İnsanoğlu, nedendir bilinmez ama yaşamının bir döneminde her şeyi çok telaşlı yaşayıp, hızlı tüketiyor. İletişimlerimizde alma verme dengesini sağlıklı bir şekilde sürdüremiyoruz. İlişkilerimizde hep bir fazlasını verirken farkında olmadan karşı taraftan beklentilerimizi artırıyoruz.
***
Karşı taraf ise arzu edilen beklentiyi karşılamadığı zaman çatışmalar başlıyor. İkili ilişkilerde, sosyal çevrede, aile içi iletişimde de dahil olmak üzere tüm iletişimler bu beklentiler üzerine kuruluyor. Bir taraf sürekli verici olunca ise haliyle yük kamyonu gibi hissetmeye başlıyor kişi zamanla kendini.
***
Sonra içten içe bir hesaplaşma derdine düşüyoruz. Ben bu kadar yaptım, sen bana bu kadar yaptın. Ben senin için hayatımı yok saydım, sen ise benim için kılını kıpırdatmadın... Eteğimizdeki taşları dökerken de kırıcı, aykırı ve çoğu zaman telafisi olmayan sözlerle kendimizi ifade etmeye çalışıyoruz.
***
Peki ya sonuç? Eteğimizdeki taşları dökünce karşı taraf bizi anlıyor mu? Eğer anlaşılacağını düşünen varsa üzgünüm yanılıyorsunuz. Anlaşılmayacaksınız hatta tam aksine eleştirilen siz olacaksınız. “Bugüne kadar bir sorun yoktu ne oldu, aklına kim girdi de şimdi böyle saçmalıyorsun?” diye gelen sorulara maruz kalacaksınız.
***
Böyle durumlarda aklınız varsa lafı uzatmadan, kendinizi açıklamadan hemen oradan uzaklaşın. Bu tip insanlar dünyanın en tehlikeli varlıklarıdır.
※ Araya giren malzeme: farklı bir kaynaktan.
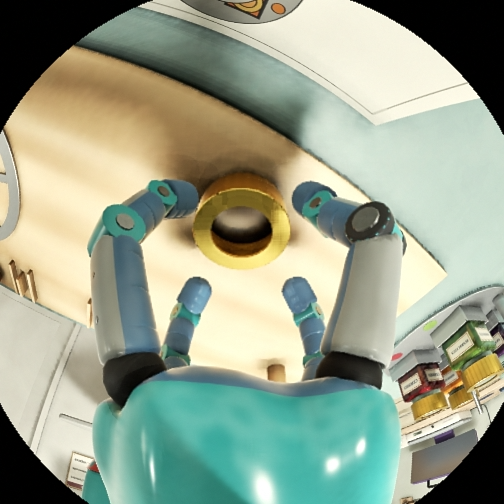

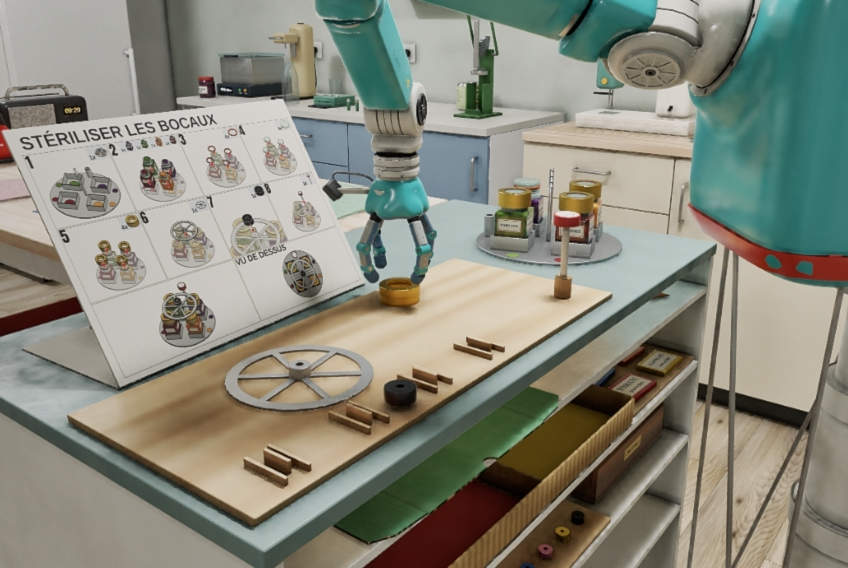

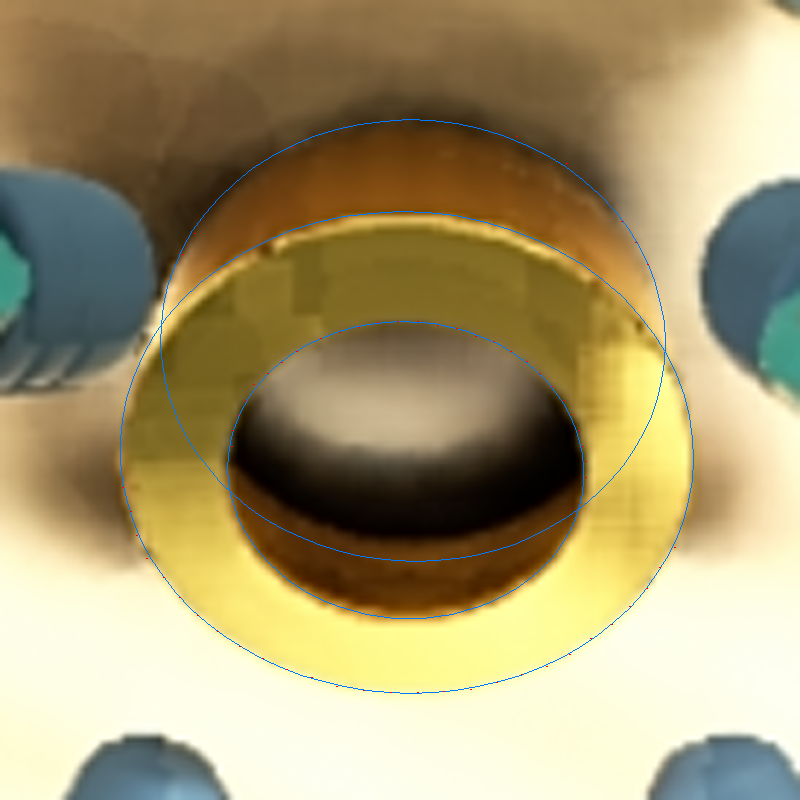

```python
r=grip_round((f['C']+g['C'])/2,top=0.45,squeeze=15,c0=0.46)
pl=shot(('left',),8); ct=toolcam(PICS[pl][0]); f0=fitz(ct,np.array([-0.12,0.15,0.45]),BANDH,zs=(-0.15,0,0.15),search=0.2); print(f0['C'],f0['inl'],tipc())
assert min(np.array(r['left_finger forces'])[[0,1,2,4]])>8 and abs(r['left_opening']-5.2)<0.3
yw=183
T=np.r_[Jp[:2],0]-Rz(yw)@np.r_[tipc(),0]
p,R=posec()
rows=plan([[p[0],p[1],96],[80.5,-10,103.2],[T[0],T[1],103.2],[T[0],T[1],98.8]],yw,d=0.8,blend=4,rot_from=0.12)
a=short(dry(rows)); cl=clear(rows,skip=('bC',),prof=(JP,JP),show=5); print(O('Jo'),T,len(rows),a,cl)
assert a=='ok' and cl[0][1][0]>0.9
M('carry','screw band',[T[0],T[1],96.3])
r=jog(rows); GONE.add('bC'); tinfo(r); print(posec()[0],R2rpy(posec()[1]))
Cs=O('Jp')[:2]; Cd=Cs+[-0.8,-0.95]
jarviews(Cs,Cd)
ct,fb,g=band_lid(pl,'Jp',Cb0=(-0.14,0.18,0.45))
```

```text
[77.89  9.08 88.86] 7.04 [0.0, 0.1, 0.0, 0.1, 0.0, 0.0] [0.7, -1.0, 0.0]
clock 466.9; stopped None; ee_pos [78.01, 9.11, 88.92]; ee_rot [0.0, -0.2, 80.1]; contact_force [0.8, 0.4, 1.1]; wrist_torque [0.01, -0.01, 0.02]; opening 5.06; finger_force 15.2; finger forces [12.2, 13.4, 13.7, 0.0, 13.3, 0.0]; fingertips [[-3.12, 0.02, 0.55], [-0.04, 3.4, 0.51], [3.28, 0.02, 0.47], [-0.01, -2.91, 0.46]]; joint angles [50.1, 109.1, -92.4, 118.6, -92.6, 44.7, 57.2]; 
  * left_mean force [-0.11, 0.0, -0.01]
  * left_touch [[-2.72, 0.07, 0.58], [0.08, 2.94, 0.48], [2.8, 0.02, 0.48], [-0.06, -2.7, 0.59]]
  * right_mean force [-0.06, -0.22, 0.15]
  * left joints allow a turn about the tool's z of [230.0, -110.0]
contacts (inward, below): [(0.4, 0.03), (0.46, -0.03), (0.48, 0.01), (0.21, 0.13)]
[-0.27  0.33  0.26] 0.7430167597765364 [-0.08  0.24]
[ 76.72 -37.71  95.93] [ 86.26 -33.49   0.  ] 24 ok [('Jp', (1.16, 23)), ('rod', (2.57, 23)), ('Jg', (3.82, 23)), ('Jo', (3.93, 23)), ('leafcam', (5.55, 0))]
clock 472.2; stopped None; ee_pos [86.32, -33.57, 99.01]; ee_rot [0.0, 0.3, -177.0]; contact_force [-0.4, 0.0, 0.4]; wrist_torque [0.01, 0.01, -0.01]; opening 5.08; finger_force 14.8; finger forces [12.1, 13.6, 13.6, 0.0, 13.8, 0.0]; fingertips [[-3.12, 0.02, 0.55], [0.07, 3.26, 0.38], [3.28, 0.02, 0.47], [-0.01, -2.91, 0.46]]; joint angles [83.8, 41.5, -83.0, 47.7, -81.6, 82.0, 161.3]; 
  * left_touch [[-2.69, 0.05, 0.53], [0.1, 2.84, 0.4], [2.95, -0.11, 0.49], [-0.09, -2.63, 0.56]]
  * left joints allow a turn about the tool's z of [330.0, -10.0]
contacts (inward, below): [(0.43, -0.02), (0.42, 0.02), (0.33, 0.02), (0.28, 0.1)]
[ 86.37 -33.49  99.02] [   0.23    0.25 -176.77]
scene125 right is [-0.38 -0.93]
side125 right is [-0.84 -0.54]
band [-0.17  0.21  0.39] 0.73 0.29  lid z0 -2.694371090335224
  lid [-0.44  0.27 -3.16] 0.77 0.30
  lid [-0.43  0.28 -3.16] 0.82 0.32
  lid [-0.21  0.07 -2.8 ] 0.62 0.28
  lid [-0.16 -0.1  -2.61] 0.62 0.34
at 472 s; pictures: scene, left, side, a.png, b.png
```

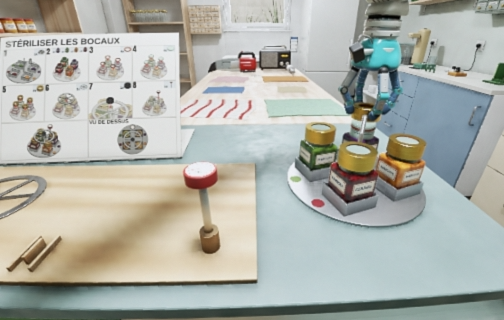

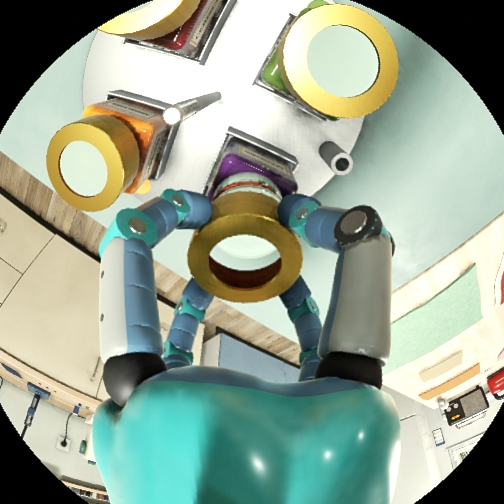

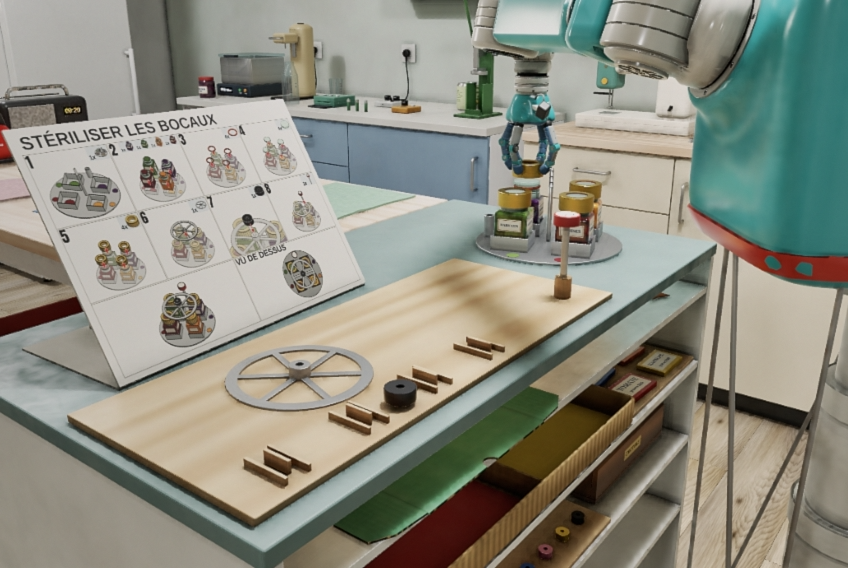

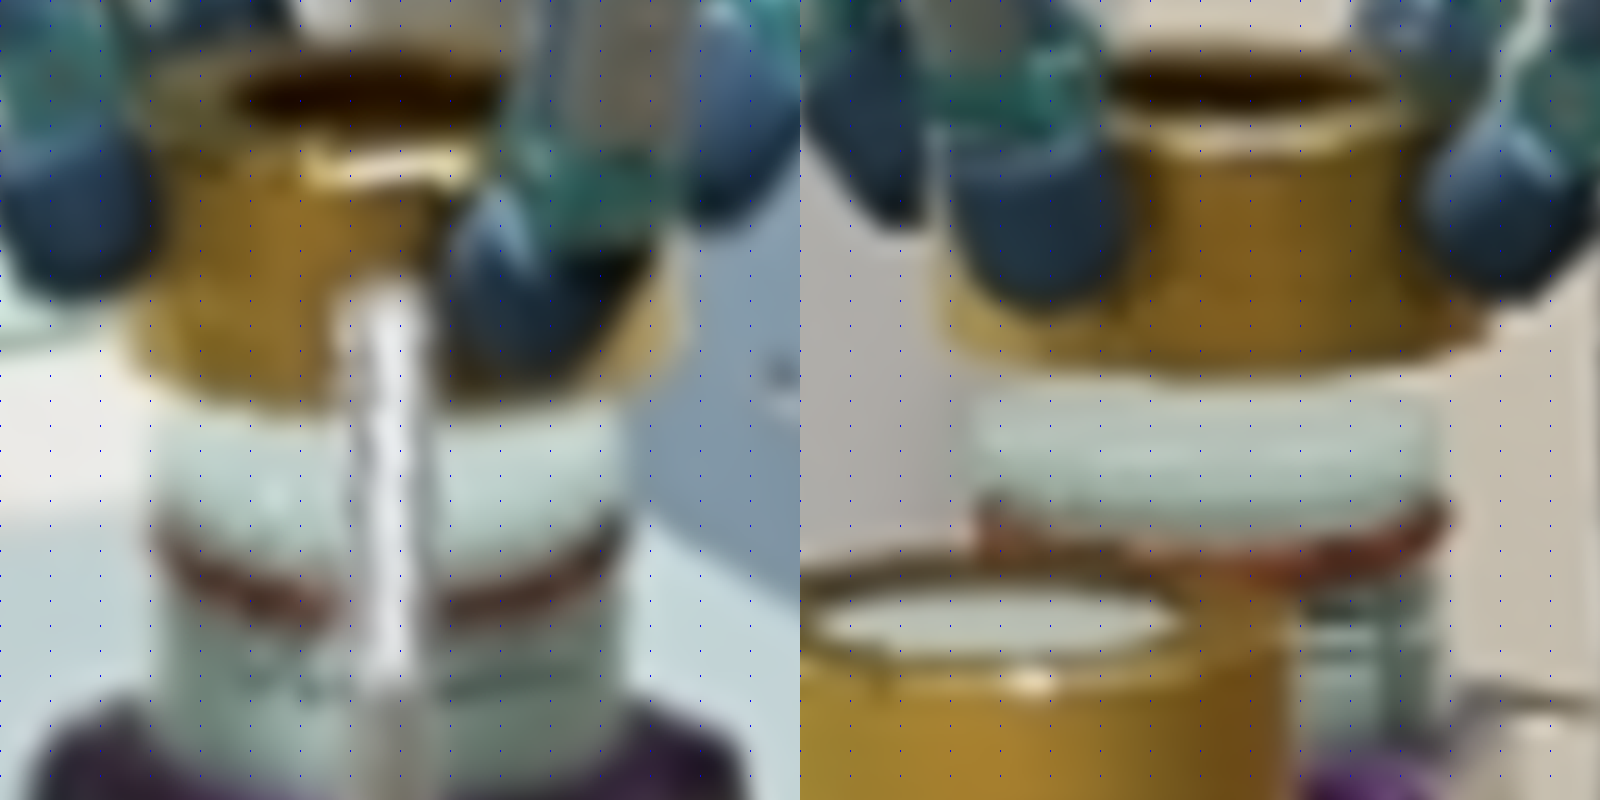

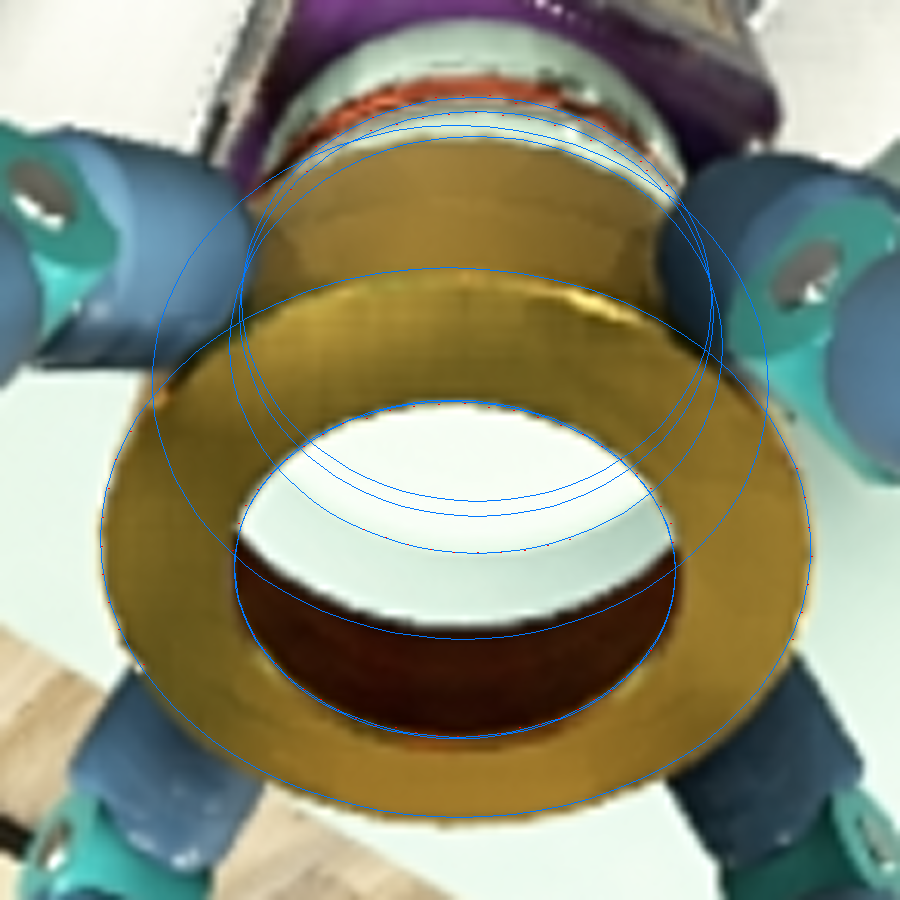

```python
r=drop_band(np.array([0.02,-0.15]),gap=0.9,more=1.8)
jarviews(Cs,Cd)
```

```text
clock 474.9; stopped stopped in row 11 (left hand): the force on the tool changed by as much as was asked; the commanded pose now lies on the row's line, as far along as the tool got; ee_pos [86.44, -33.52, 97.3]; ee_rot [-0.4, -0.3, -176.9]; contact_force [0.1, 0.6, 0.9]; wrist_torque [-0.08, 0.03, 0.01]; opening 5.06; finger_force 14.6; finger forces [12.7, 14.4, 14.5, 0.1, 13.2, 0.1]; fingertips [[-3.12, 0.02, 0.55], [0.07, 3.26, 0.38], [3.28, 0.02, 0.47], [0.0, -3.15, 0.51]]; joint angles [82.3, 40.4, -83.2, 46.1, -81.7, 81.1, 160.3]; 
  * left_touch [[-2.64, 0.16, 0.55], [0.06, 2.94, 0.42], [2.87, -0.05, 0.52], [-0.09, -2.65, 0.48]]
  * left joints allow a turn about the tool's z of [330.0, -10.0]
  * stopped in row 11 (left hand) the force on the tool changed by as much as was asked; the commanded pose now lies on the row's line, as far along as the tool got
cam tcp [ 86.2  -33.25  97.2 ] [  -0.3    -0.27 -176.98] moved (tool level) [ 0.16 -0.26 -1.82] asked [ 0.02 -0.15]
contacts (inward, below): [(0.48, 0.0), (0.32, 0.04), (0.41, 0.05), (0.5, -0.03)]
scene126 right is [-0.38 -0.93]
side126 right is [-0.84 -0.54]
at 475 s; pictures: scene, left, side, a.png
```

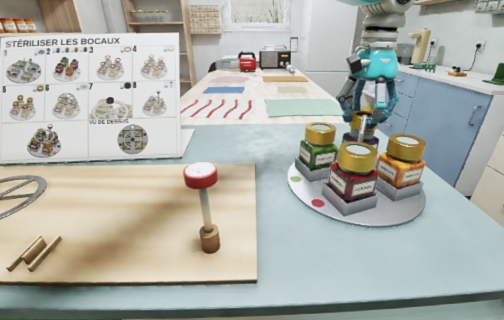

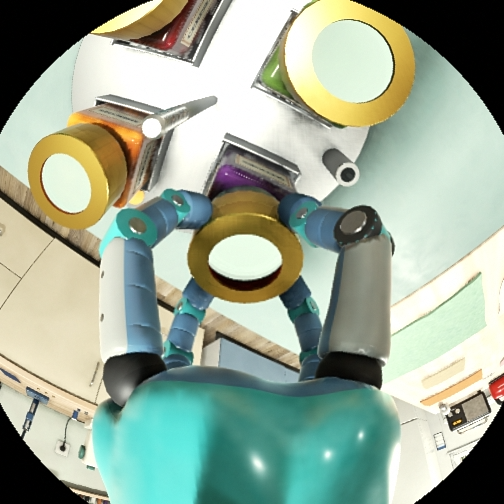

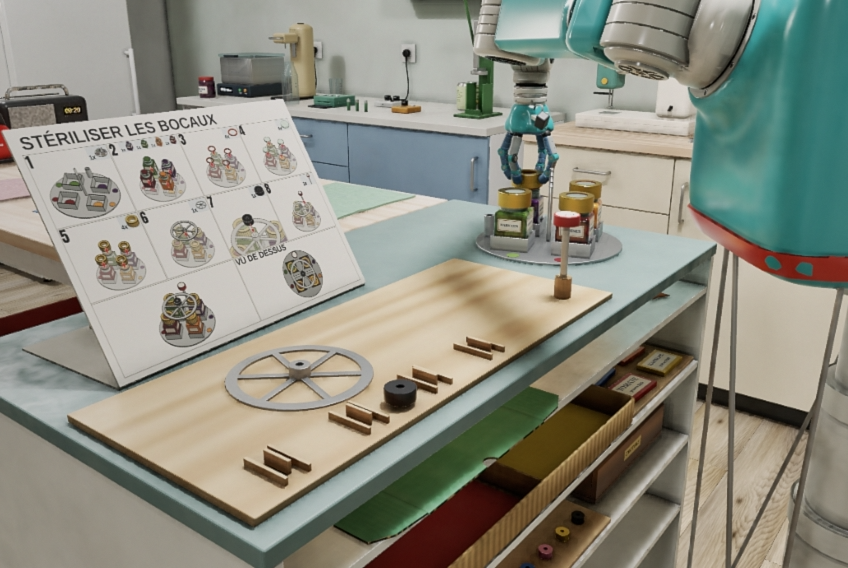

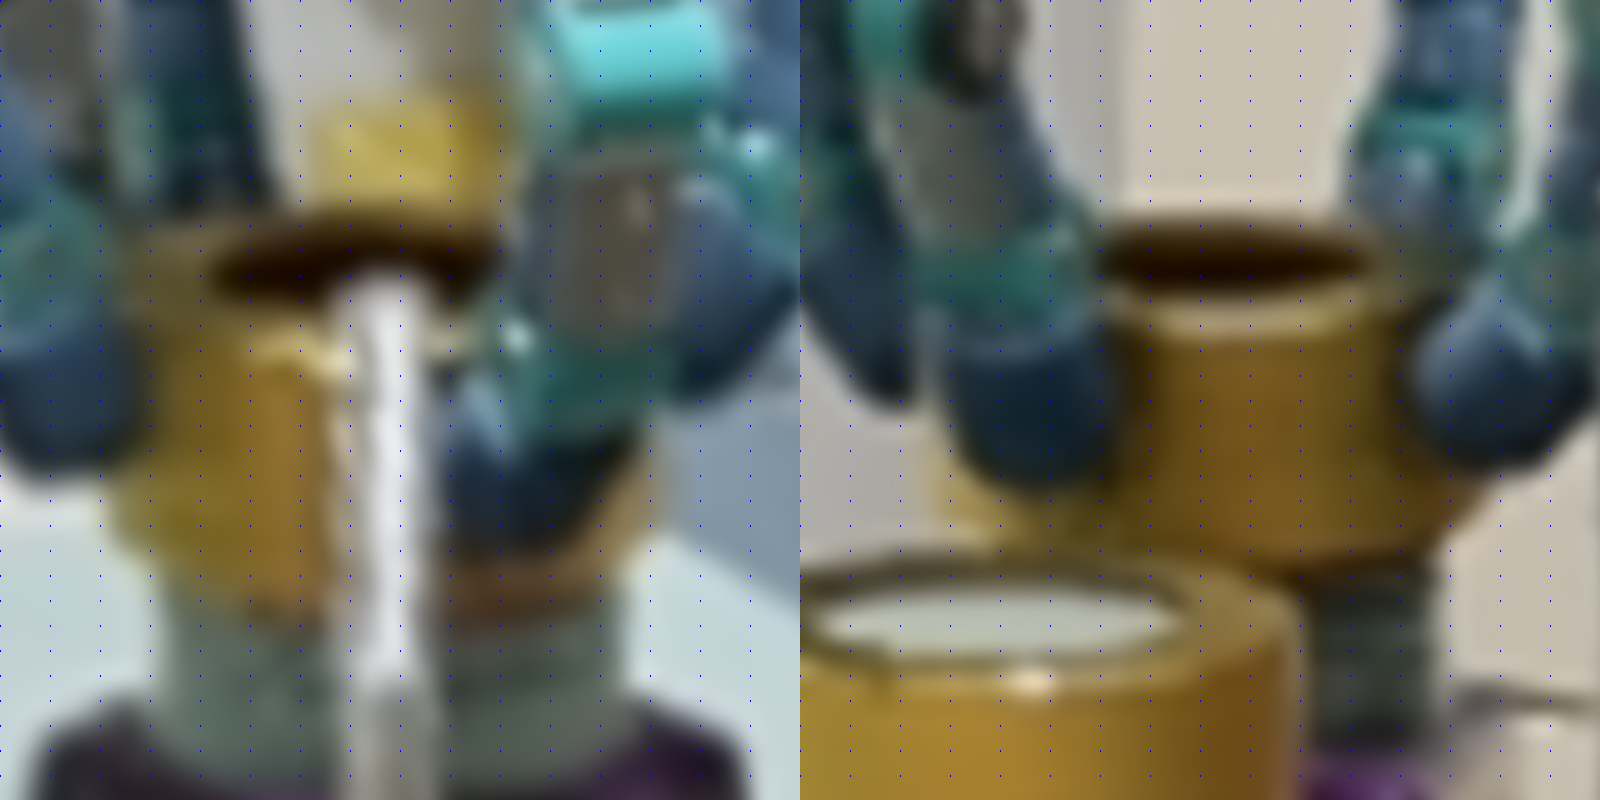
Sorunu çözmek yerine sorun çıkaran, kendine yapılan eleştiriyi asla kabul etmeyip aksine sizi suçlayan biri varsa karşınızda hayatınızdaki yeri ne olursa olsun daha fazla zaman kaybetmeden, canınızı sıkmadan oradan ayrılın. Ya da onun gitmesine izin verin, bırakın gitsin.
***
Geriye dönüp baktığımda bu tip insanların hayatımda olmalarına müsaade ettiğim için en çok kendime kızıyorum. En büyük kavgalarım kendimle oluyor. En çok kendimi tamamlamaya, tamlamaya çalışıyorum. Olur olmadık ne varsa hepsini üst üste koyup gerçekleri tüm çıplaklığıyla görmek isterken ömrümün her köşesinde kırılmış olan parçalarıma takılıp kalıyorum.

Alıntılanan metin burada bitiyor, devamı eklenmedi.